Лучшим другом в этом дурацком и бессмысленном домашнем заключении для неё стал блокнот, на страницах которого девушка изливала свои чувства (иногда они всё же просыпались) и мысли, царапая бумагу чёрной ручкой. Почерк Эстер менялся, день ото дня становясь корявей и неразборчивей. От прежнего – округлённого с аккуратными завитками – не осталось и следа: он превратился в резко угловатый, узкий, с колеблющимися формами и размерами. Эверт расписывала свою ненависть изощрённо, прибегая к самым красивым и точным словам, разбавляя полноту выражений метафорами. Легче не становилось.
На часах – одиннадцать вечера. Эстер сидит за столом, запустив руку в собранные волосы, локтем упираясь в деревянную поверхность. Правая кисть и запястье болели. В голове слишком тихо. Непривычно тихо.
— Скажи что-нибудь, – выпалила та, бросив ручку на исписанный лист. Голос молчал так долго, что становилось не по себе. По логике вещей, она должна этому радоваться, но без него всё как-то… не так. По другому.
— Скажи что-нибудь, – повторила светловолосая, начиная раздражаться. — Какого чёрта ты молчишь? – девушка скривилась в отвращении. Всё затихло не меньше двух недель назад. Это начинало пугать. — Значит, когда я сижу на уроке, нести херню и пытаться сбить меня с толку – это ты с радостью, а когда я впервые прошу поговорить – так нет? Занят, наверное, бедный.
Она хрустнула шеей. Её пробивает дрожь, и незаметно для себя Эстер начинает раскачиваться на стуле.
— Просто интересно, какие дела могут быть у голосов в голове, – щёлкнула зубами и глубоко вдохнула. Нервно стучит пальцами по столу. Оглядывается по сторонам.
Дверь в комнату открывается. Девушка закатывает глаза и кусает нижнюю губу, отворачиваясь к открытому окну.
— Как ты себя чувствуешь? – спрашивают её, на что она не отвечает, продолжая раскачивать табуретку. — Это важно.

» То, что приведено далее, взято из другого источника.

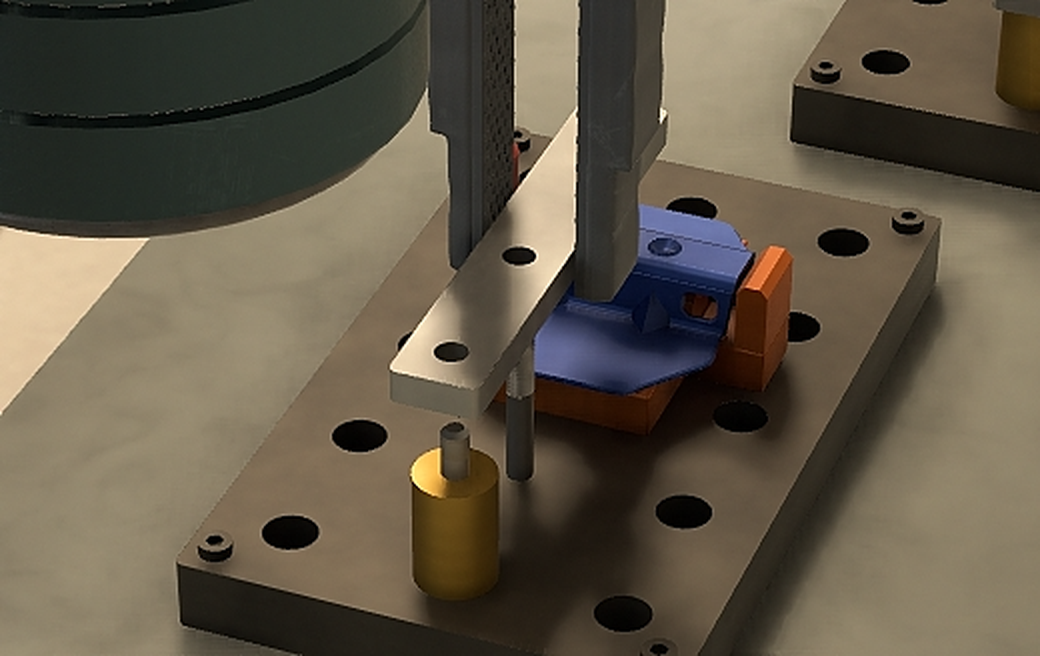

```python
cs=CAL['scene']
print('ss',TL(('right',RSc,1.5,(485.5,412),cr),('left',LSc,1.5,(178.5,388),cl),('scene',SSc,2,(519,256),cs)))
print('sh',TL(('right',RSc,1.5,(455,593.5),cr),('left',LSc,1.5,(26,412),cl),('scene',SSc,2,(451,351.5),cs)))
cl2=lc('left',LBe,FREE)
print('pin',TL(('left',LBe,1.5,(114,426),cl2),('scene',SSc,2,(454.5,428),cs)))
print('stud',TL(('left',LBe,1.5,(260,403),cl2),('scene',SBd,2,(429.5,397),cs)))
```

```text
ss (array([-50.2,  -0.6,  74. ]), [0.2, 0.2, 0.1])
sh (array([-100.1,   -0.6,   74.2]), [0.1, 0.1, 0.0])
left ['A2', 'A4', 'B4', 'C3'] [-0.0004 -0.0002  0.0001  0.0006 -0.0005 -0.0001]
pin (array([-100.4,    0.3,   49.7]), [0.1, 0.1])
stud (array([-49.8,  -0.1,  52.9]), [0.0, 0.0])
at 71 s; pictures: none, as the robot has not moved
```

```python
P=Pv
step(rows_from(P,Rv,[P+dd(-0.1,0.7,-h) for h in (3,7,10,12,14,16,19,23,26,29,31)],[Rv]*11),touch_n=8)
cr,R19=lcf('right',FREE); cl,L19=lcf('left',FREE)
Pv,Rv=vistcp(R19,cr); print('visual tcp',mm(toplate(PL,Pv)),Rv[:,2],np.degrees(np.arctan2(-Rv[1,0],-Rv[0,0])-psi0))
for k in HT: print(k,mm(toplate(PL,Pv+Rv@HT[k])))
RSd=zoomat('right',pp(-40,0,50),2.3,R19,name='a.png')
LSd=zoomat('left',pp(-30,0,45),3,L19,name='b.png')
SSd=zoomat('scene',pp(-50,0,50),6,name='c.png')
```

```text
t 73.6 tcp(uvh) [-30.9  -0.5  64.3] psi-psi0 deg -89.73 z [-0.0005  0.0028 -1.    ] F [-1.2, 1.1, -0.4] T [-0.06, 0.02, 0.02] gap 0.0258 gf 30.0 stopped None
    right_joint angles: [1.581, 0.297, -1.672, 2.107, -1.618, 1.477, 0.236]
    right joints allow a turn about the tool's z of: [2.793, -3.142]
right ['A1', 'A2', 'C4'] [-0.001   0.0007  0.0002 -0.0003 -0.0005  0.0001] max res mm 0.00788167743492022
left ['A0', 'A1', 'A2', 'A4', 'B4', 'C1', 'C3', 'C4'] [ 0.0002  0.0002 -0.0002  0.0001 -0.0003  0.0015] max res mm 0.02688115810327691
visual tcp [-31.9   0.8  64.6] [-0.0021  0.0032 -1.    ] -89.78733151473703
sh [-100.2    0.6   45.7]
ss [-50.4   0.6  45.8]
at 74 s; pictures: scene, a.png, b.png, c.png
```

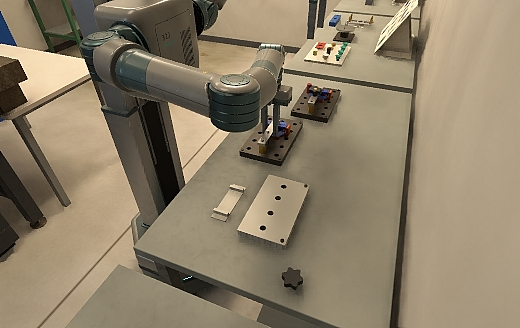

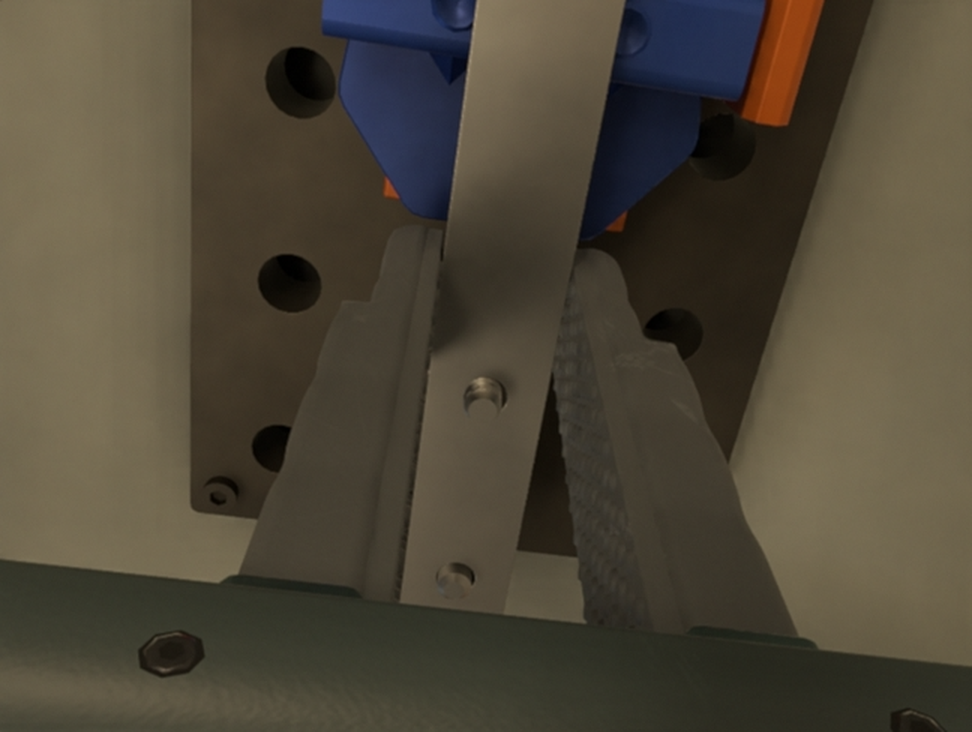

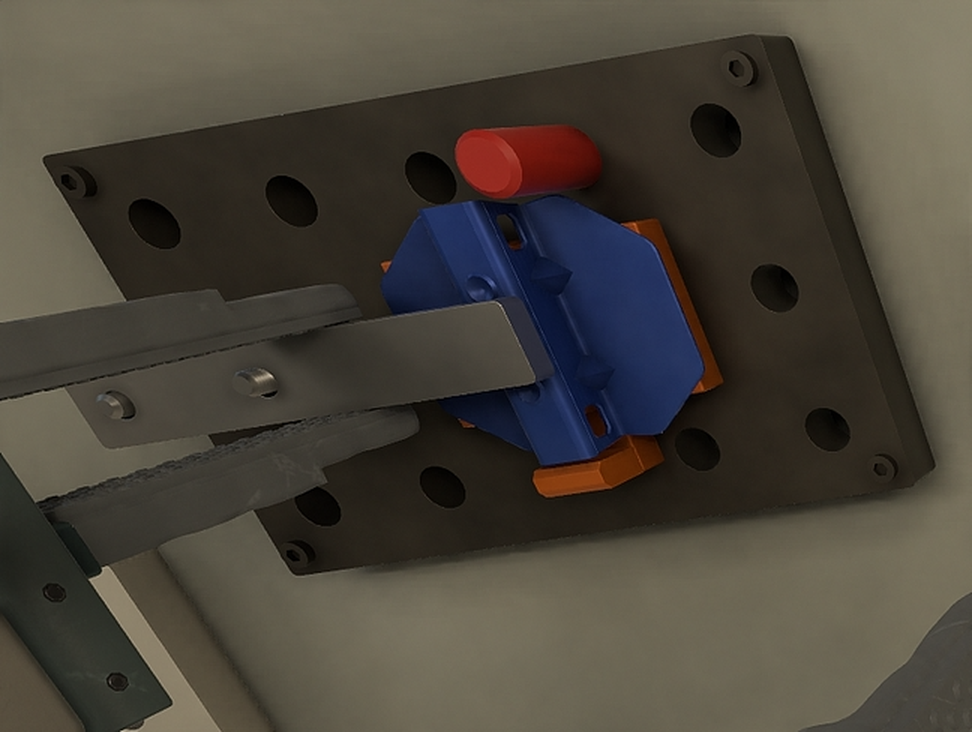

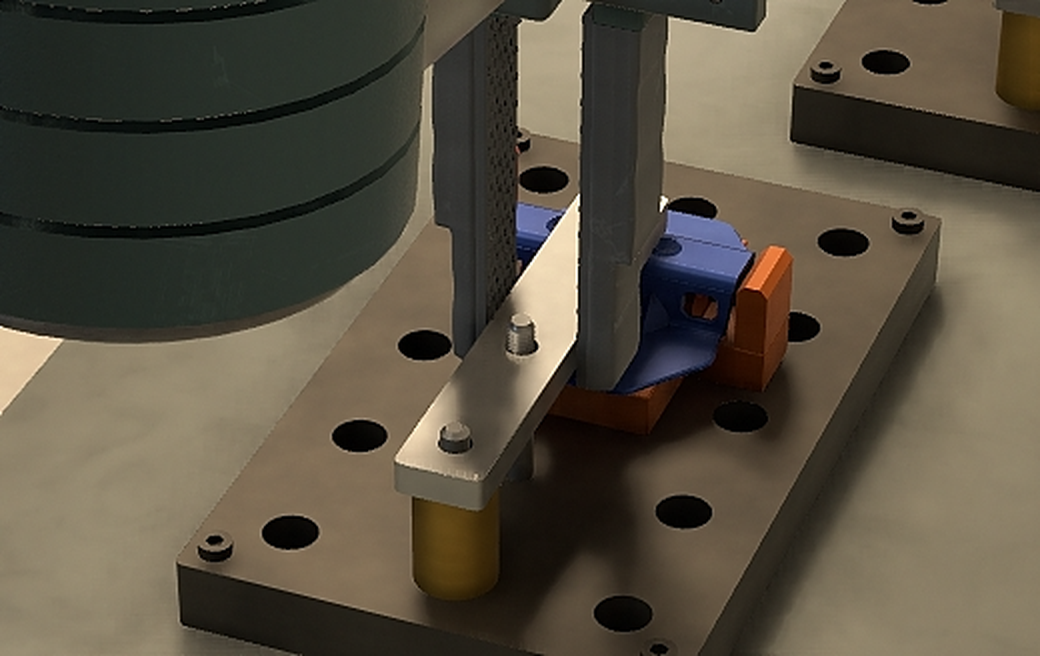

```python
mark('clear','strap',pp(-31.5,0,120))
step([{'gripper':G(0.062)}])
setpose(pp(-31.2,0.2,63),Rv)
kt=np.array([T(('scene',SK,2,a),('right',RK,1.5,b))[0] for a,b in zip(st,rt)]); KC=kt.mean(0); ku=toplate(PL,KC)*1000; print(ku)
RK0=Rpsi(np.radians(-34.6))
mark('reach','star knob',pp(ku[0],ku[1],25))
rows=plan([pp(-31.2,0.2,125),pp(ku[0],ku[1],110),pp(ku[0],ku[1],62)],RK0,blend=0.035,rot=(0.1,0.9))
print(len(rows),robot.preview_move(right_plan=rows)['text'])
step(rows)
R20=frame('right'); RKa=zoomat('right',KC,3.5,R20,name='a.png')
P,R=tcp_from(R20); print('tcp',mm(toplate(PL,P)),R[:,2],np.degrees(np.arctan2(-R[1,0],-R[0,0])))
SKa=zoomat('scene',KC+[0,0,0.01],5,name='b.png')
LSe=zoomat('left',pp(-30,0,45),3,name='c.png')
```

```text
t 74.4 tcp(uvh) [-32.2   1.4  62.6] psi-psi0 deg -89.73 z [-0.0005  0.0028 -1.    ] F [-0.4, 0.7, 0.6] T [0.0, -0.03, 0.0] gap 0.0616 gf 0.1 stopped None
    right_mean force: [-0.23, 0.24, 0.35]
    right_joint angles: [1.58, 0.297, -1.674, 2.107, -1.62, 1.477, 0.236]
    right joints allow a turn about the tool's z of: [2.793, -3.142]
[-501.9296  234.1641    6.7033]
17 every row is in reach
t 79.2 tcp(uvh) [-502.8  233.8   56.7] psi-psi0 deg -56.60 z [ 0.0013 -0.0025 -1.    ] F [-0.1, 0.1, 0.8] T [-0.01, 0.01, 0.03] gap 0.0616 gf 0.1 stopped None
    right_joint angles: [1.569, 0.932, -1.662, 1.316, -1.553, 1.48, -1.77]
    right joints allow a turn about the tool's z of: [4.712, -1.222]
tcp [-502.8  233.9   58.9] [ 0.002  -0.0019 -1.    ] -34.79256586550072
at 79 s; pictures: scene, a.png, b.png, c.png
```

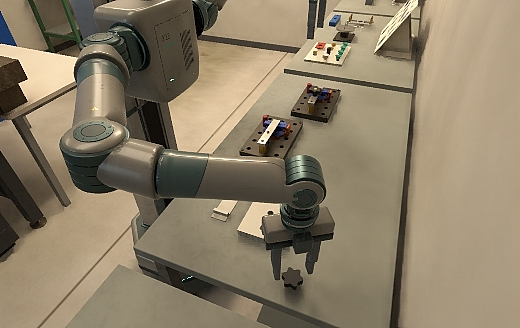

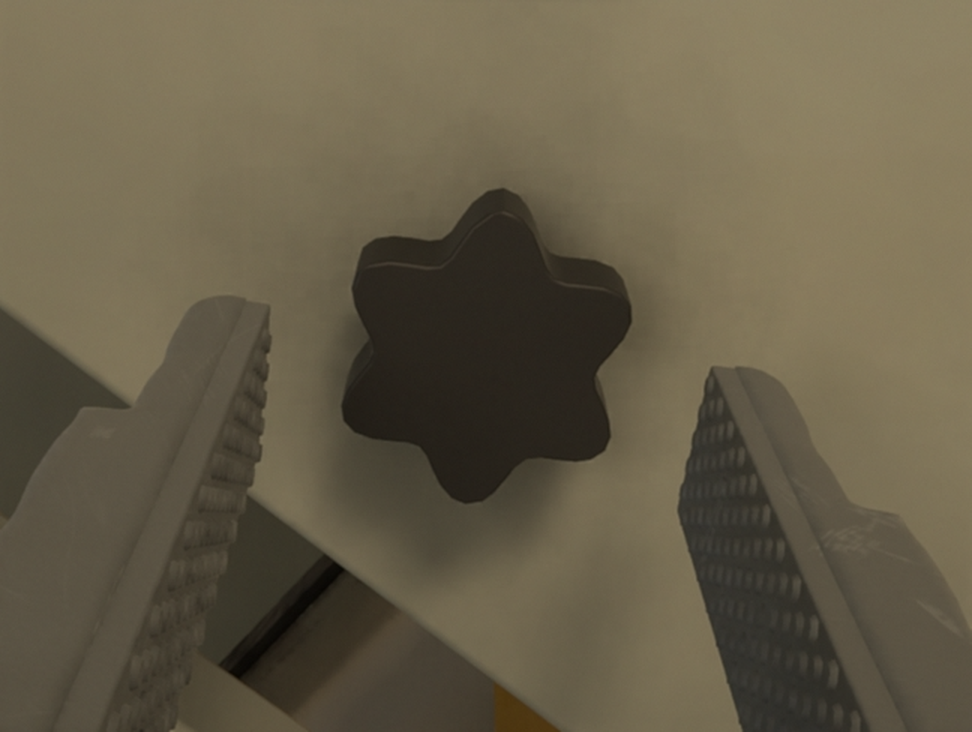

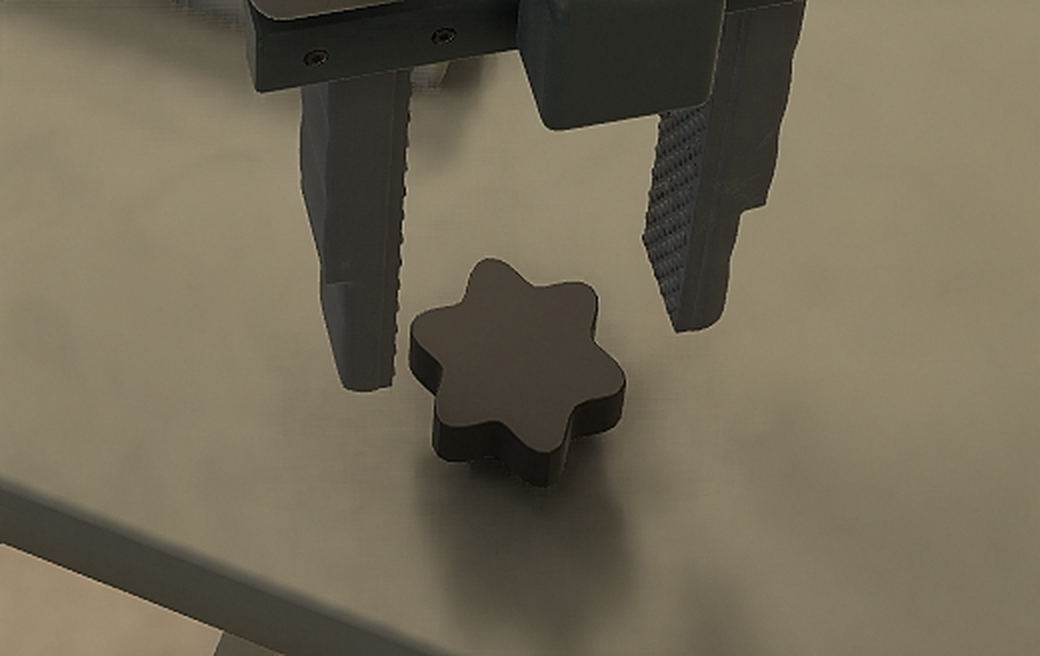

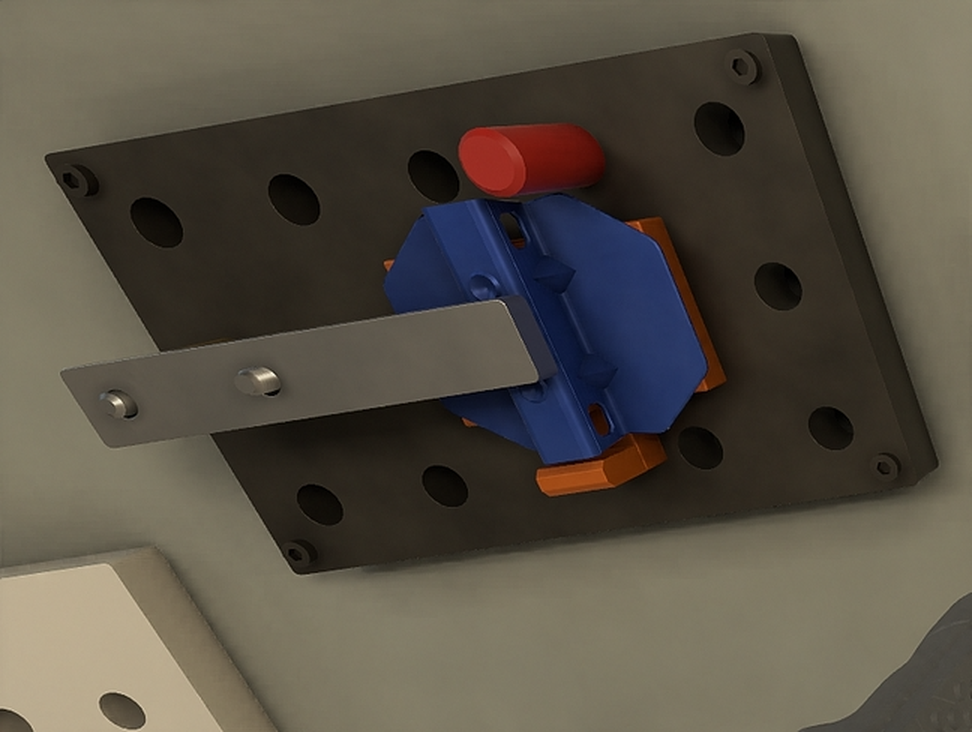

— Никак, – сердито отчеканила та. — Никак я себя не чувствую. Это же то, чего ты хотел, да, пап? Да?
— Послушай…
— Я не хочу слушать, – отрезала Эверт. — Ничего не хочу.
— Я заставляю тебя не просто так, не потому, что мне этого хочется, – начал он. — Твоя болезнь требует лечения, иначе она прогрессирует, ты же всё прекрасно знаешь.